Generally, it does not seem that the homeless share the hopes of change that many of the antiwar progressive left are expressing in the aftermath of Cindy Sheehan's stand in Crawford and the new polls that show 62 percent of the American people feel the war on Iraq is a mistake. Will antiwar activists join us in sleeping in the streets to stop the war against the poor right here at home?

Setbacks to affordable housing

Prospects for affordable housing for homeless people in Berkeley have been negatively impacted by a series of recent setbacks. These events call into question whether the presently homeless will ever find housing again in Berkeley.

The Downtown Berkeley plan of development collaboration between the University of California and the City of Berkeley could mean that whatever affordable housing is built in Berkeley will get sucked up to meet the housing needs of students and the development push of the University.

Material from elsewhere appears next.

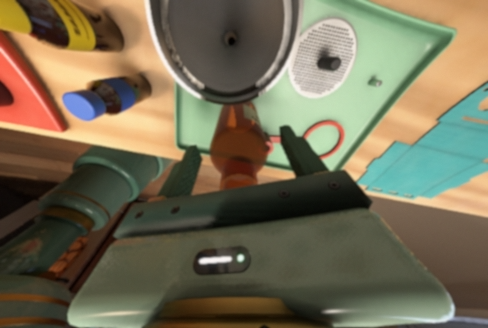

The earlier hopes aroused by the election of a mayor committed to the development of affordable housing -- and by Mayor Bates' avowed support of a Housing First focus on housing the homeless -- are now looking like false hopes. With only $250,000 budgeted directly to the City of Berkeley and $11 million going to Alameda County under the Mental Health Services Act (Prop. 63), it seems that any prospects of affordable housing for the homeless will go elsewhere in the county, and not to Berkeley.

To make matters worse, private sector fundraising efforts for the needs of the poor now are being directed towards those displaced from New Orleans.

This comes in the middle of another push towards gentrification that is being fueled by the successful and future planned efforts of BASTA to defund city government and tamper with other sources of public funding which had helped prevent proposed cuts in homeless services in the last few years.

The closing of convenience liquor stores in south Berkeley makes it even harder for public-transit-dependent poor people to shop locally for their needs. Articles in the Daily Planet have generated discussion of this issue on the streets. The implementation of rules that prevent a person from buying a single can of malt liquor seems clearly directed at the homeless. This is being pushed by the Alcohol Policy Network.